Ao tratar do tema perícia do uso, abuso e dependência de drogas, o expositor ressalta que o conhecimento técnico médico, ao ser levado a leigos, como, por exemplo, juízes ou promotores, deve ser subordinado a regras legais. Ocorre que as leis mudam e o que hoje consideramos crime pode não ter sido definido dessa forma em outros tempos. Sob essa perspectiva, o Dr. Talvane traça uma interessante abordagem sobre a evolução do estatuto jurídico das drogas em nossa legislação, desde o tempo do descobrimento até nossos dias.
Para não estragar a surpresa, comentarei apenas alguns desses pontos.

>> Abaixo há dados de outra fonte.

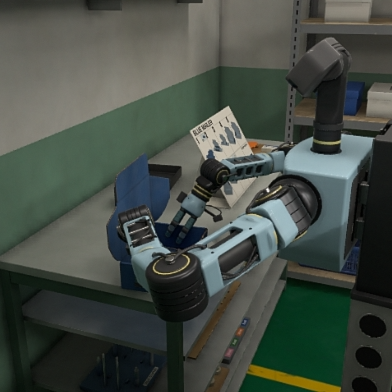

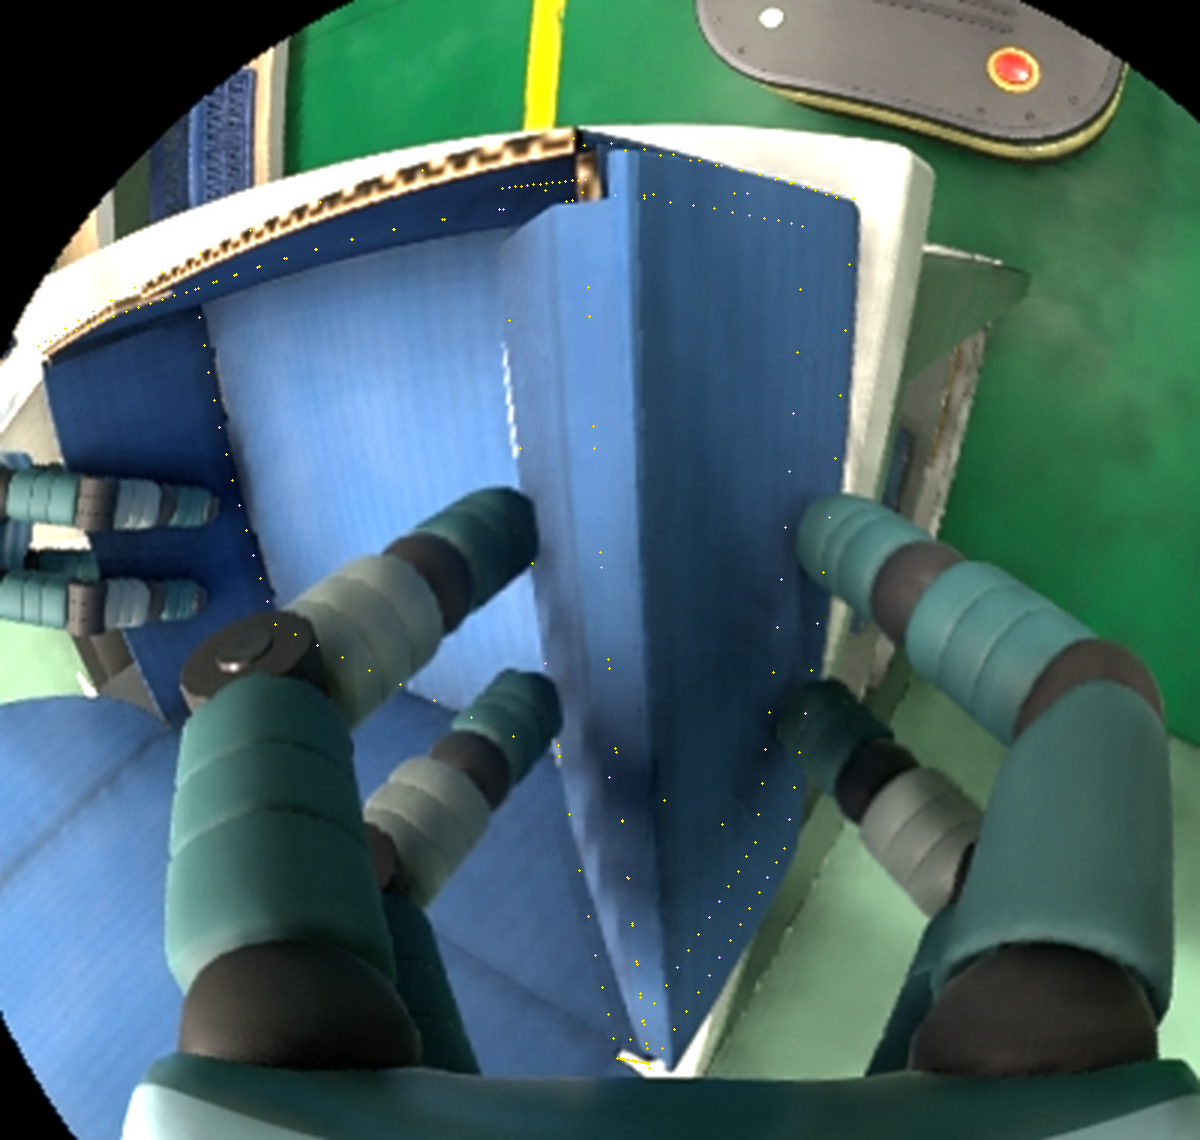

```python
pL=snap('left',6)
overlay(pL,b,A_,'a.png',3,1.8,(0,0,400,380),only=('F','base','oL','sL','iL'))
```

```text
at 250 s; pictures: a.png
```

Somos informados que até quando vigia a lei portuguesa no Brasil, não existia a preocupação com a venda ou o uso de drogas, mas apenas com a vida do consumidor, para evitar o seu envenenamento ou intoxicação. Comenta que o consumo de ópio em nosso país até a década de 30 do século passado era um "prazer" desfrutável apenas por pessoas ricas. Fato que inspirou o livro denominado "Vícios sociais elegantes", tendo como co-autor Adauto Botelho. Ou seja, tempos de legalidade das drogas.
Assim, se aprendemos que nem sempre essas substâncias foram criminalizadas, também somos lembrados que tivemos períodos de obscurantismo total, com exageros opostos, como por exemplo, quando a Lei 5.726, de 1971, em pleno regime militar, instituía a categoria "toxicônamo", com determinação de internação compulsória para essas pessoas. Além disso, exigia que os usuários e portadores de substâncias deviam ser denunciados à polícia. Com fina ironia, nosso professor comenta qual foi a reação de psiquiatras e escolas a esse tipo de arbitrariedade.

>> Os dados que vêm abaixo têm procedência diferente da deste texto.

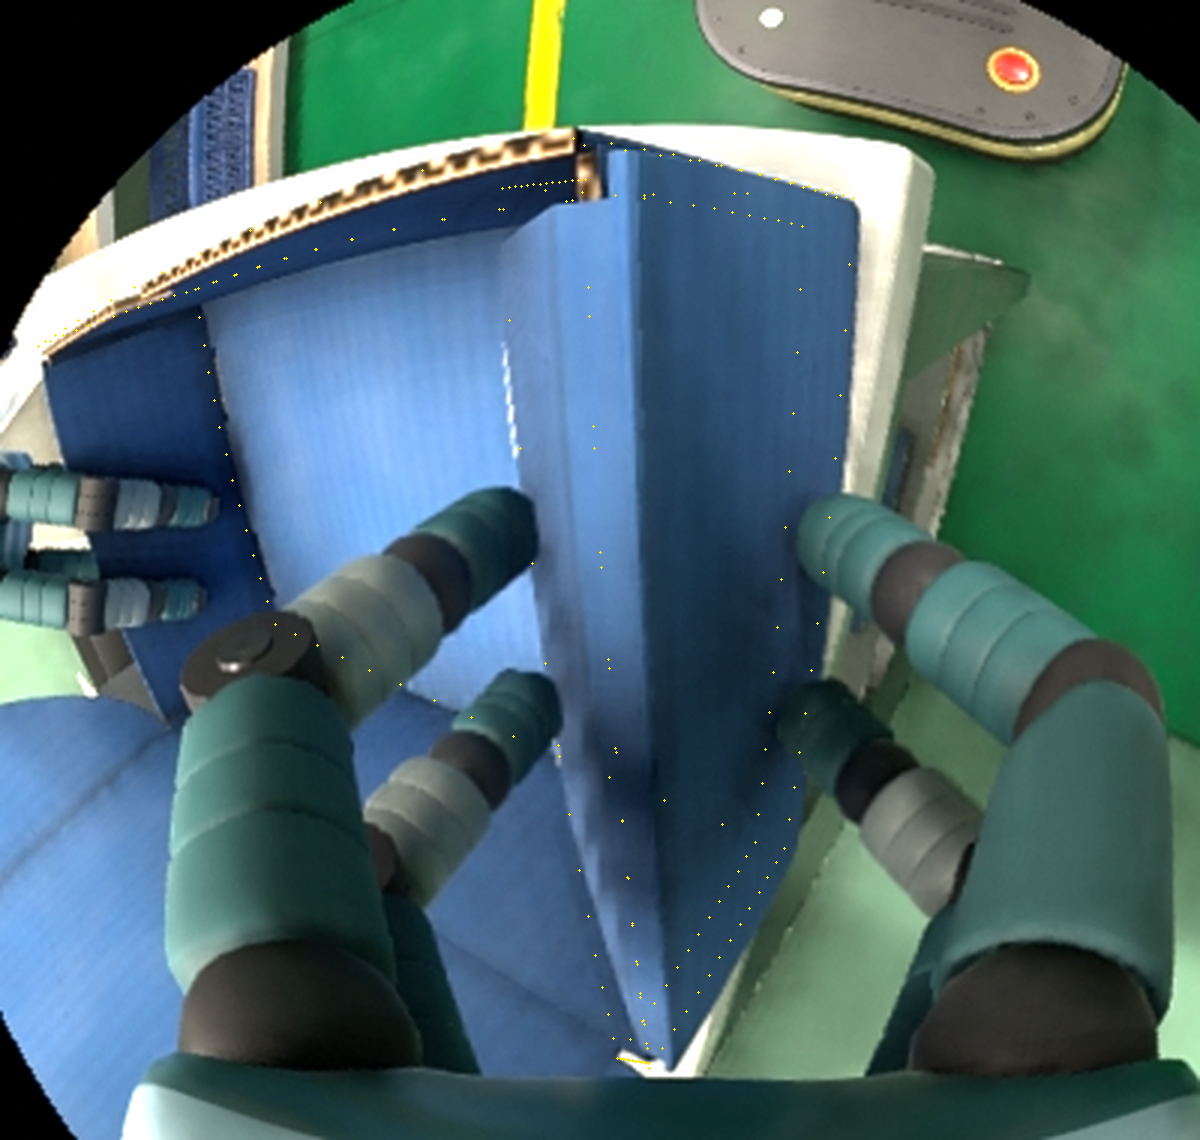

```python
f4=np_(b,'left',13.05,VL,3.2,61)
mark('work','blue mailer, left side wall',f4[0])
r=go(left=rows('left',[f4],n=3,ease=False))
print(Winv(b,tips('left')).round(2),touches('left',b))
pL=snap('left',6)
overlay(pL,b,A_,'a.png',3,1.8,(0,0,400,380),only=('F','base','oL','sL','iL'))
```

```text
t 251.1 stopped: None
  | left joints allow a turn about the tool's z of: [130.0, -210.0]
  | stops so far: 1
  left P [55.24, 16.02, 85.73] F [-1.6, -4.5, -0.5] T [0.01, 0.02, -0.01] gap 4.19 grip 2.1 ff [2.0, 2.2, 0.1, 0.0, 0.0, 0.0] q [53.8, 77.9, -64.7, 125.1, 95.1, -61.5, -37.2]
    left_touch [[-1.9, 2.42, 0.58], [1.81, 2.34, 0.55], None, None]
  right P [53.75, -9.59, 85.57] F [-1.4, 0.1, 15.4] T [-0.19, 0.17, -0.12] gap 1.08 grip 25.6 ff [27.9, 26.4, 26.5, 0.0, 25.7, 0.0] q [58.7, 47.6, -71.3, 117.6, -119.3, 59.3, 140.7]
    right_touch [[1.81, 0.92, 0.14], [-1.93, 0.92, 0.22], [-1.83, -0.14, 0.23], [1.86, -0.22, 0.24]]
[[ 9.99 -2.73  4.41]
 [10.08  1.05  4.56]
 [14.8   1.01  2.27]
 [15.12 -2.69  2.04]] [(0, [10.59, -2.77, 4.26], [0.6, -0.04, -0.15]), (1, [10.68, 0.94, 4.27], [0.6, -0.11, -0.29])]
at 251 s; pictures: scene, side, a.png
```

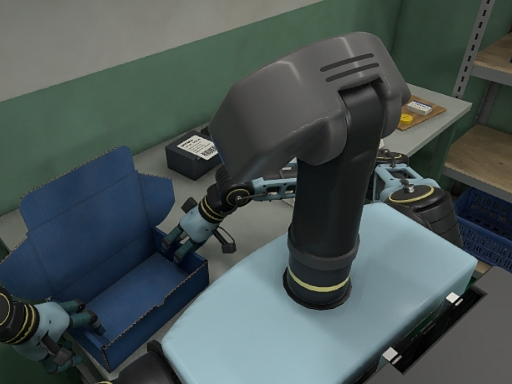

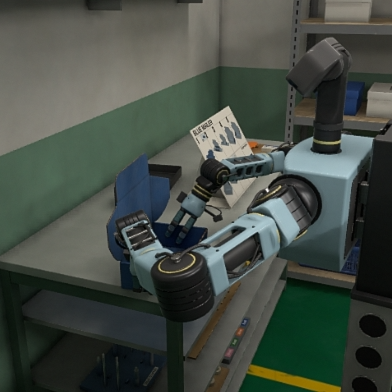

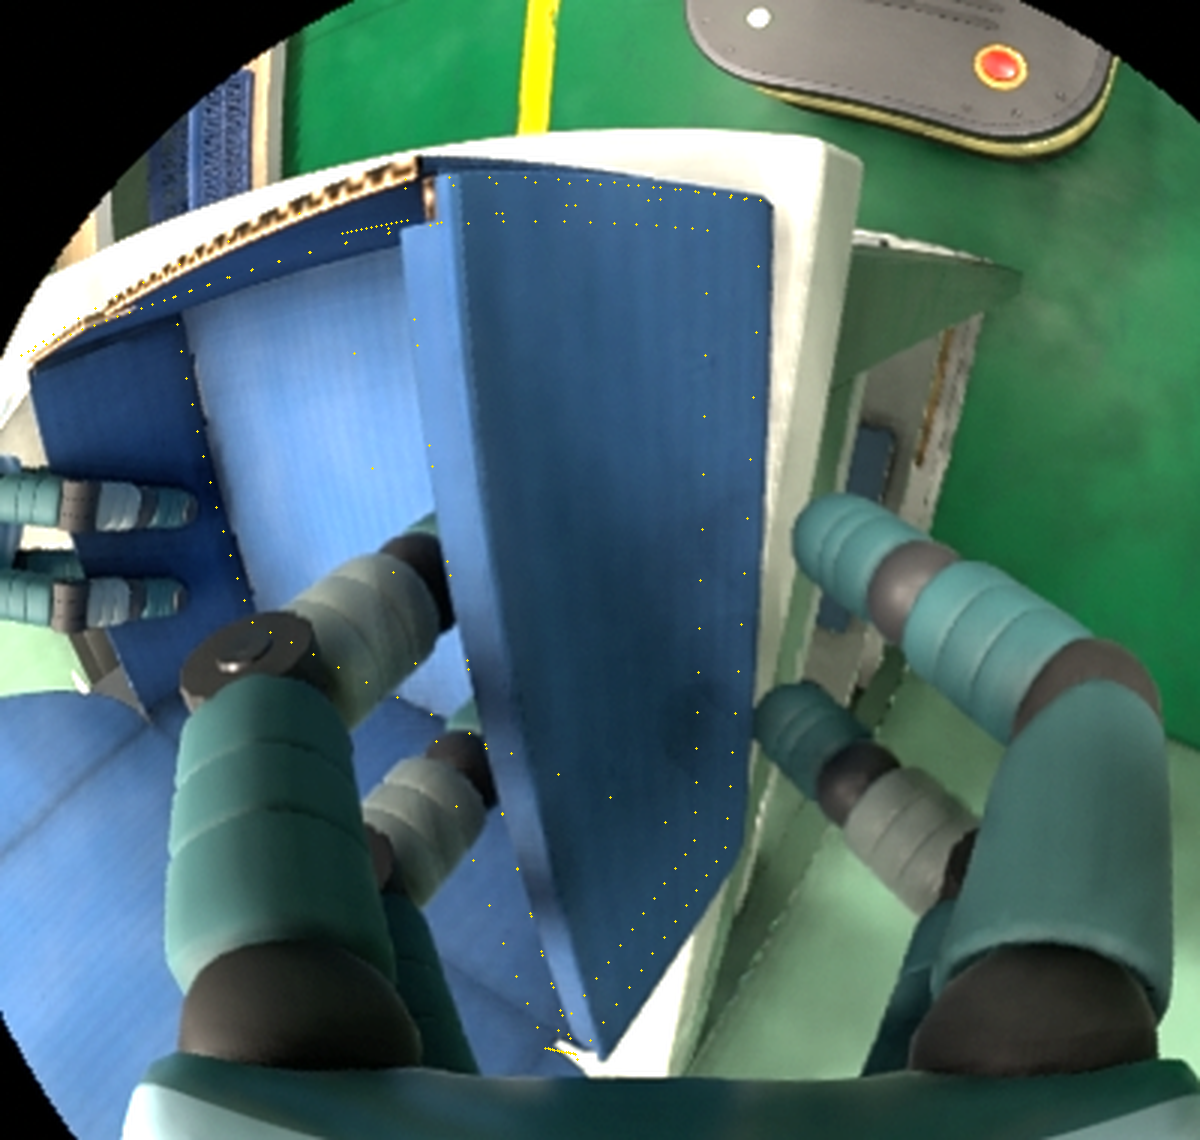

O Dr. Talvane chega até os dias atuais discorrendo sobre a Lei 11.343, de 2006. Relata as definições que essa lei promove das drogas e quais são as medidas legais previstas em relação aos seus usuários, com informações que podem ser surpreendentes para quem não acompanha esse assunto de perto.

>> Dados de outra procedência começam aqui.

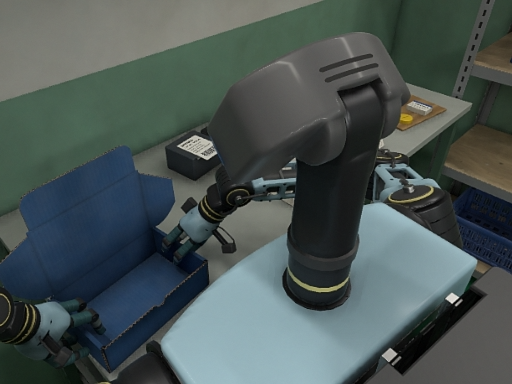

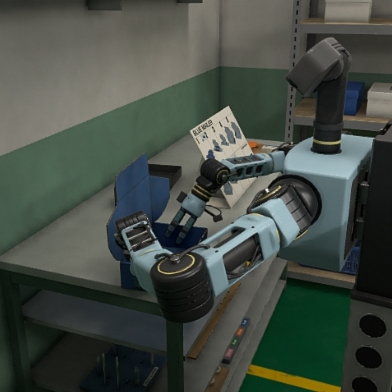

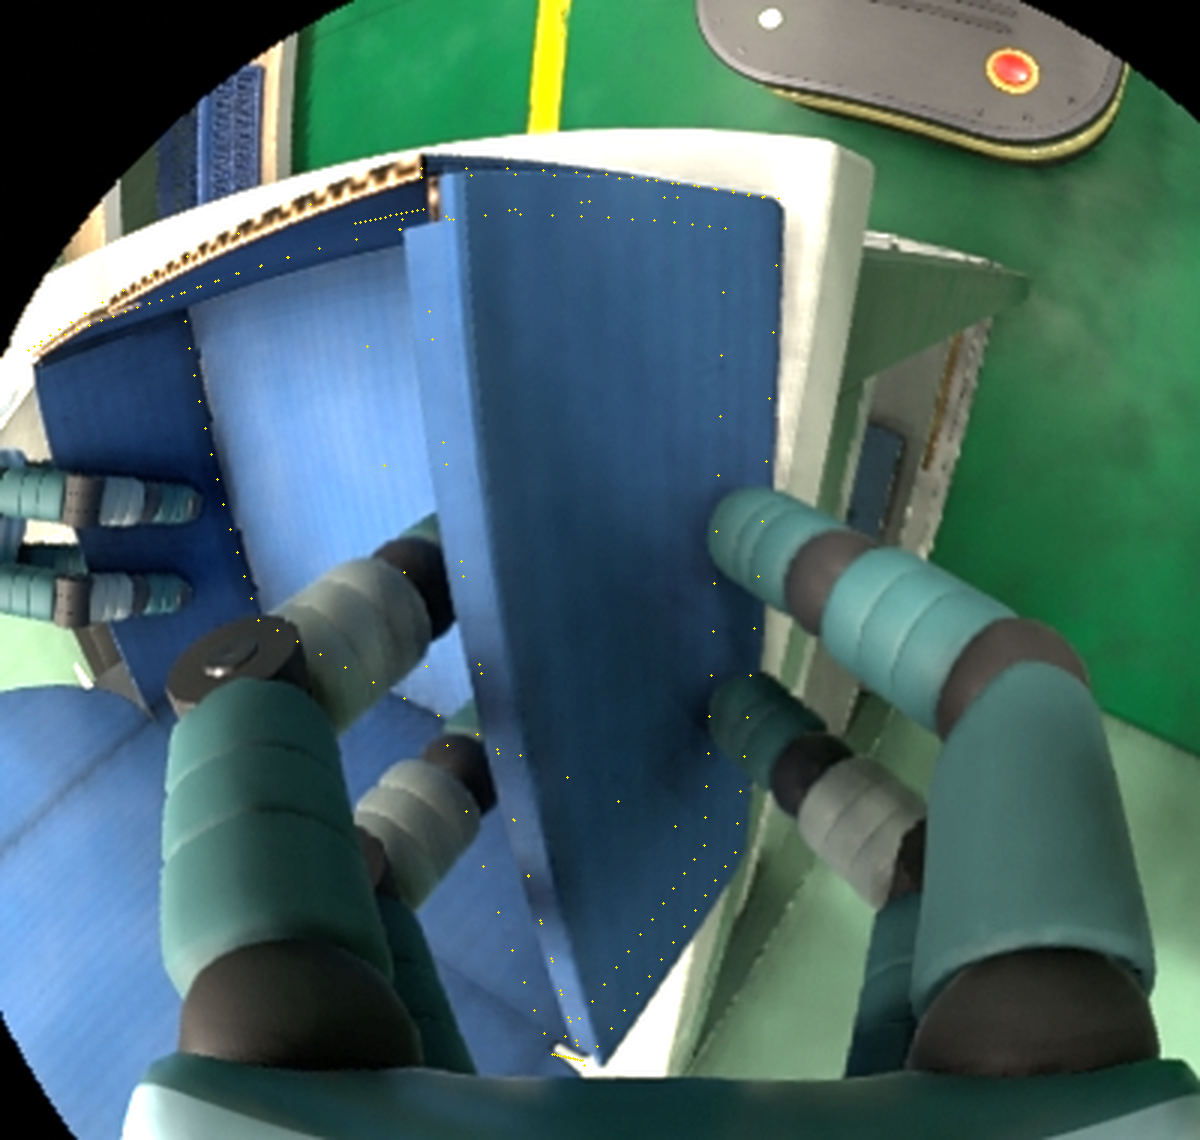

O último bloco da aula analisa os princípios de nossa Constituição e os artigos centrais que devem nortear a perícia psiquiátrica. Por exemplo, o artigo 1º, que se refere à dignidade da pessoa humana, e o artigo 5º, que trata dos direitos e garantias individuais. Prossegue apontando a tendência das doutrinas legais contemporâneas em entenderem que o problema das drogas deve ser contextualizado na área de saúde e que não se deve punir o usuário com restrição de liberdade.
Conclui com a indicação que os melhores instrumentos para enfrentar o grave problema das drogas continuam sendo a educação e prevenção. A aula é muito útil, instrutiva e instigante, mesmo para aqueles psiquiatras que não lidam diretamente com dependentes químicos ou que não atuam como peritos, pois essas substâncias perpassam toda nossa vida social, econômica e política e estão presentes, de modo direto ou indireto, em nosso cotidiano clínico.
Desse modo, somos situados no universo jurídico e nas diversas interpretações que as drogas obtiveram ao longo de nossa história, preparando-nos para uma avaliação bem fundamentada desses doentes, tanto do ponto de vista técnico quanto do ético. Adquirimos conhecimento sólido para uma perícia e para uma entrevista clínica. Com erudição, o Dr. Talvane nos apresenta um tema árido, de uma forma simples e agradável, como se estivesse em uma descontraída conversa com amigos na varanda de sua casa. Habilidade que só os grandes professores possuem.
Por tudo comentado, a meu ver o Dr. Talvane é presença indispensável em futuros e necessários debates sobre a legalização das drogas, tema importante e que tem sido muito discutido por diversos setores da sociedade. Finalizo convidando a todos os associados da ABP a assistirem a essa excelente aula, bem como a participarem do PEC, que é uma maneira confortável e divertida de estudar e de se manter atualizado nos principais assuntos da Psiquiatria.